2. Dining Room

Author: Sarah Johnson

Next Stop

Next stop directions: Once you have listened to the audio, go to the Drawing Room next door.

Transcript

Imagine if you will, that you have arrived by coach for dinner at 7.45pm as requested. tThe lights from the candles and gas lamps twinkling through the windows. Your coat has been taken by the butler and you are taken through to the Drawing Room to be greeted your Hostess. After a few minutes of pre-dinner drinks and mingling with , you are summoned through to the Dining Room with the remainder of the guests.

Once you arrive into the room, you are directed to your seat by Lord Thomas Stanford (having been extensively briefed earlier by his Lady wife as to exactly who would sit where) and the meal will begin. Service is usually a la Russe, which is to say, individual courses, brought out one by one by the servants. Conversation is skilfully managed by both lord and lady of the house, from either side of the centre of the table, perhaps with an anecdote of their travels in Egypt, or the goings on in the Salons and Houses of London. As the final plates are cleared away, lady Stanford discreetly alerts the ladies that it is time to withdraw to the Drawing Room for coffee, to leave the men to their discussions of matters of great interest and import.

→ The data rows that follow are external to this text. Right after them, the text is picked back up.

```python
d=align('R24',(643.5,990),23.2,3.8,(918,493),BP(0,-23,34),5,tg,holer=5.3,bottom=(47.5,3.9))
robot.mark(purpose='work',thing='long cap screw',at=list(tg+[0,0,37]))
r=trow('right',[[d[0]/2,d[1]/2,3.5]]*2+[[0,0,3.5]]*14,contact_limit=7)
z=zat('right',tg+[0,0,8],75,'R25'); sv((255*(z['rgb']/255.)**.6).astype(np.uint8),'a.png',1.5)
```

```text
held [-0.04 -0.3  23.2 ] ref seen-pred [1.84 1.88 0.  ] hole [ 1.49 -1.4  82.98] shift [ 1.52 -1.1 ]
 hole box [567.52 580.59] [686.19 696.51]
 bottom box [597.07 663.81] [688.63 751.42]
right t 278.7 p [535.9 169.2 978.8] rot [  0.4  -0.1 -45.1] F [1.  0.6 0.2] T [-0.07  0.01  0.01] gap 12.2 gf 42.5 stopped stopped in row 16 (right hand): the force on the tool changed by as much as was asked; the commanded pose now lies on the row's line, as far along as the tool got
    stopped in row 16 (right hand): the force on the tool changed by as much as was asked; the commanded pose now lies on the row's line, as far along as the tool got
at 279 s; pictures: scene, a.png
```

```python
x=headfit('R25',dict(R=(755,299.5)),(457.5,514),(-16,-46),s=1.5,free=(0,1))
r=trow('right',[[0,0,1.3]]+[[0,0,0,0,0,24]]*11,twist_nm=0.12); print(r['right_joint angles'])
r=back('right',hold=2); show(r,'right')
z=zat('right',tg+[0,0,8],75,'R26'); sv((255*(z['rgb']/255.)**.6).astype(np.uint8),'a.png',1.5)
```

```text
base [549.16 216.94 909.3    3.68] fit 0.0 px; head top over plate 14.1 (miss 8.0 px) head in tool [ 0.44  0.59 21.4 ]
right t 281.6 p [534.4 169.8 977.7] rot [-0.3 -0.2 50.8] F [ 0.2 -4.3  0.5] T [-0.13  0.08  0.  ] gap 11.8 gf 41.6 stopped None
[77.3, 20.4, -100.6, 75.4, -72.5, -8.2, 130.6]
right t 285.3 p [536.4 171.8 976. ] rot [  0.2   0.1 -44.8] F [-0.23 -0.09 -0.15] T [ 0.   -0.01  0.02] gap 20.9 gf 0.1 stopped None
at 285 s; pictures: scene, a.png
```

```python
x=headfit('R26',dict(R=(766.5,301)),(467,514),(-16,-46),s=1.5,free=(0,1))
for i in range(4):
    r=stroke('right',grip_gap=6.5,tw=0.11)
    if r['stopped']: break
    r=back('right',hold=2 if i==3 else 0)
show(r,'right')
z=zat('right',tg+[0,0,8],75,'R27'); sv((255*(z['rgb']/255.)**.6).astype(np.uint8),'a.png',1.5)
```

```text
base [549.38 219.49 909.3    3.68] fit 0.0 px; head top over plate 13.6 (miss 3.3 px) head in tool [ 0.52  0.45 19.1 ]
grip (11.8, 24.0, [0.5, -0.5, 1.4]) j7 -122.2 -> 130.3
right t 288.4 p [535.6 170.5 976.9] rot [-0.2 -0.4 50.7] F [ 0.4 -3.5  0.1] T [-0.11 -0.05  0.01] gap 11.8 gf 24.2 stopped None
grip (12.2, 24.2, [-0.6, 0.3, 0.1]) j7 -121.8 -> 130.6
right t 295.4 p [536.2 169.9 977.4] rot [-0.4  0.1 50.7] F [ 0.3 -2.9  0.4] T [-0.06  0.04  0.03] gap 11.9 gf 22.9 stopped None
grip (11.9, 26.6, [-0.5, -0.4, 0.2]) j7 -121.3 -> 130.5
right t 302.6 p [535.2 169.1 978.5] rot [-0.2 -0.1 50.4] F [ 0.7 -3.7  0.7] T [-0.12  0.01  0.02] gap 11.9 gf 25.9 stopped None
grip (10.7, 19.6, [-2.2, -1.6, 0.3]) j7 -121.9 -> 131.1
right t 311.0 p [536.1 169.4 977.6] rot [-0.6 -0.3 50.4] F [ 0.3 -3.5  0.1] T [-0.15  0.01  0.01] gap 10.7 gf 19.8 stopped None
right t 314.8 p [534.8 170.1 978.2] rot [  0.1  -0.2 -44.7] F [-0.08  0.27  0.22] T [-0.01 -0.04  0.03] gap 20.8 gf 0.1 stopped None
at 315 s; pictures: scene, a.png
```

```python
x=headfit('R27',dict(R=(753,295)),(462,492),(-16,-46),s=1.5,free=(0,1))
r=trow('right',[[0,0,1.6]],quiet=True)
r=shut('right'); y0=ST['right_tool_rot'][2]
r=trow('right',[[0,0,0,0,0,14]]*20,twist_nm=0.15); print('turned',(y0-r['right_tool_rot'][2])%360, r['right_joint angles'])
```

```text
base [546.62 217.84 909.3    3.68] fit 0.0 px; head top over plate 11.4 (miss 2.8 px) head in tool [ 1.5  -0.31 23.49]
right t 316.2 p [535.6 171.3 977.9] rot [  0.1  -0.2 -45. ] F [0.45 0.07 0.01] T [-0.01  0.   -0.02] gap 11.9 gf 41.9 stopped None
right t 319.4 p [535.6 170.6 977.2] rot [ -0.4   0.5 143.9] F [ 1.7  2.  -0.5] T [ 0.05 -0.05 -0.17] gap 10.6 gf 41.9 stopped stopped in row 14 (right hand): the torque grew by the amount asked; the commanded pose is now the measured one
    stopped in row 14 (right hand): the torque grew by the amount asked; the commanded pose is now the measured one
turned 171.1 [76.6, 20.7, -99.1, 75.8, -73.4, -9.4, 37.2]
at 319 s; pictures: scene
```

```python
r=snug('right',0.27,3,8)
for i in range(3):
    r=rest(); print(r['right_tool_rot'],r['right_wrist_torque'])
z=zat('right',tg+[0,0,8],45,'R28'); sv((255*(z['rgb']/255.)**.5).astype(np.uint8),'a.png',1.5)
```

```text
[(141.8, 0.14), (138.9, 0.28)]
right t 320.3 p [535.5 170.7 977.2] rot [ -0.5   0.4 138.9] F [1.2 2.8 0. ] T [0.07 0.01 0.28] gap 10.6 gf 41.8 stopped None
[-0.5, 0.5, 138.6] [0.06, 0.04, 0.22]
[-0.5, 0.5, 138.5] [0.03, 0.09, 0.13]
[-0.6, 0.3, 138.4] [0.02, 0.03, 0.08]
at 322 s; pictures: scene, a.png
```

Today, as you move from the Entrance Hall, one of the oldest parts of Preston Manor, you step into what is arguably one of the newest. The Dining Room was part of the final phase of construction of the manor and was built and furnished in 1905 by Charles Stanley Peach, a close friend of the family. If you look around the room, you can see in the decoration choices, the transition toward the Edwardian preference for simplicity and what they considered a more refined elegance. The simple white accents of the coving on the ceiling and mouldings on the walls, are set in contrast to the plain teal of the painted walls. This is in stark difference to the intensity and busyness you will find in the décor of the Drawing Room.

The table setting you see in front of you is not as it would have been laid out for her ladyship’s last gatherings. Rather it is there to facilitate the hands on experience of our younger visitors who attend the manor with their school year groups. Over the many years since the manor opened to the public as a museum, hundreds of school groups have come face to face with the various jobs that kept a manor house running, and even now those students fondly recall their own visits to Preston Manor.

There is one detail in this room that resisted all attempts at modernisation or restraint and that was Lady Stanford’s collection of exotic ornamental Chinese Lion statues or, as they were known colloquially, Dogs of Fo. These figurines, likely created for the Western market, imitate in miniature the large carved stone Lion statues that would stand guard outside of Buddhist temples. It is believed that Lady Stanford first started collecting these figures, having been shown one by a antiques dealer and been reminded of her favourite dog, her Pekingese, Kylin (which was another name these statues were known by).

Her whole collection of 124 statues is contained in the cabinets that dominate the western wall of the Dining Room. Traditionally these statues come in pairs: one male indicated by a  paw resting on an ornamental ball and one female, with a paw resting on the back of a cub. Curiously there is only one female figure in the whole collection and this is a statue believed to have been given to her by her estranged son, John.